Title: Re: Not Sure What to Do
Post by Mike Bernardo on Oct 16th, 2012 at 8:14am
Thanks. I'm on D3, 10,000IU daily, my D is up to 82. It was down around 45 or 50 at one point. I take a daily multiple since I have celiac and have to watch what I eat, get enough calcium, etc. since I have absorbtion issues, though I have been gluten free for 13 years. I will ask the doc about the other med and see what he says. I'll try anything at this point.

Title: Re: Not Sure What to Do
Post by shooky on Oct 26th, 2012 at 10:49pm
Mike - to be honest, personally I would rather try the ClusterBuster option before going on lithium. But say, did you ever try melatonin? If not than I think you should talk to your doctor about it. Also, ask him to test your free testosterone, cortisol and zinc.

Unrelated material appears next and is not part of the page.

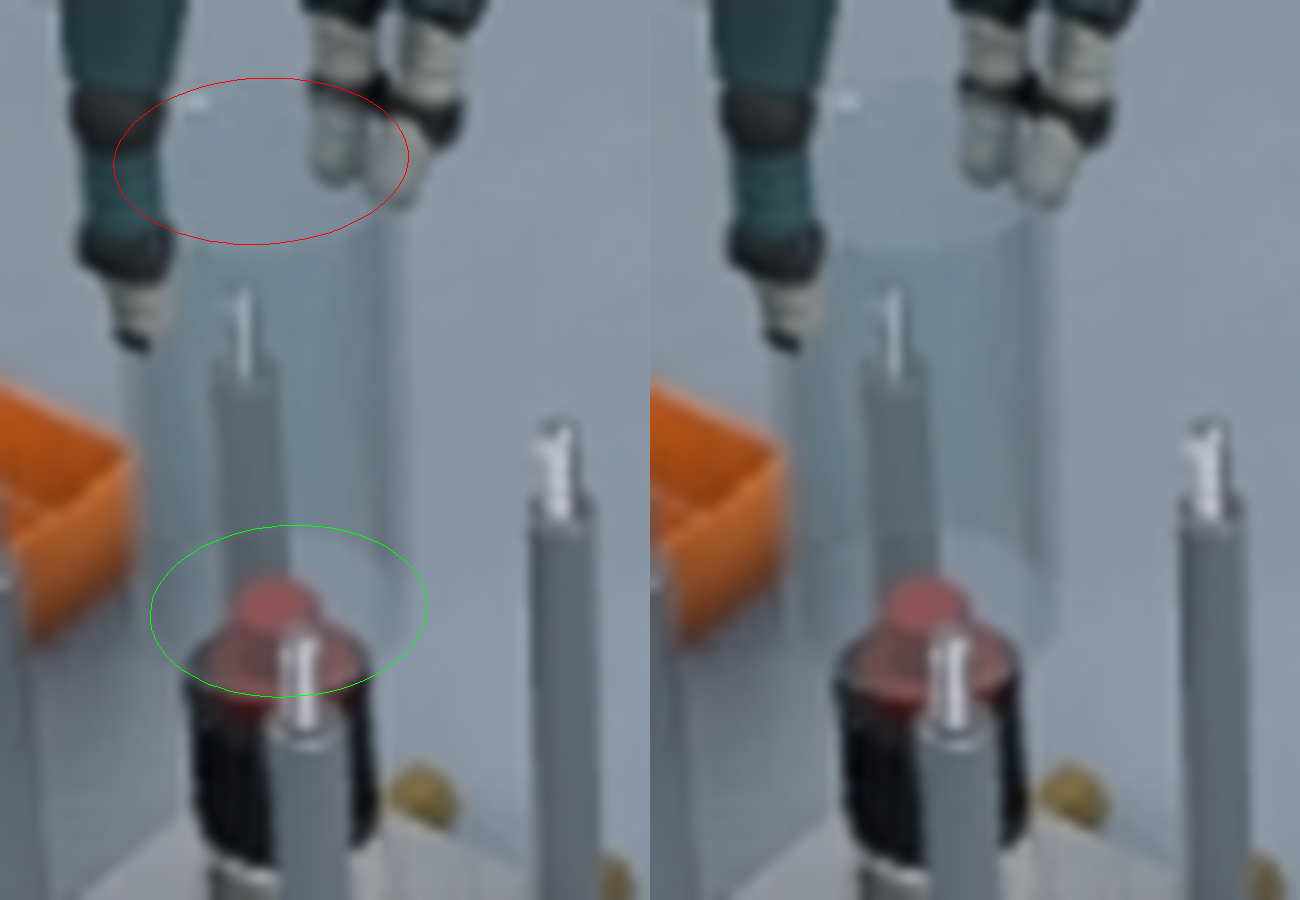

Several research showed that CH'ers suffer from low testosterone and melatonin and higher than average cortisol. The most important building blocks for testosterone are D3, Zinc and cholesterol. With the right diet/supplementation and (moderate) exercise, you may eliminate some potential triggers and may find you are responding better to medicine.

Some people find Elatrol/Elavil to be surprisingly helpful. It's side effects are not as serious.   

Title: Re: Not Sure What to Do
Post by Skyhawk5 on Oct 27th, 2012 at 1:52am
Have you tried the O2 with a mouthpiece? The O2pti mask comes with one. We fight a tuff battle and whatever works can be hard to find.

Don

Title: Re: Not Sure What to Do
Post by Mike Bernardo on Oct 31st, 2012 at 12:30pm
I do use melatonin. 15mg. It helps, but not enough. I never tried the mouthpiece. The o2 is ok, but not enough either.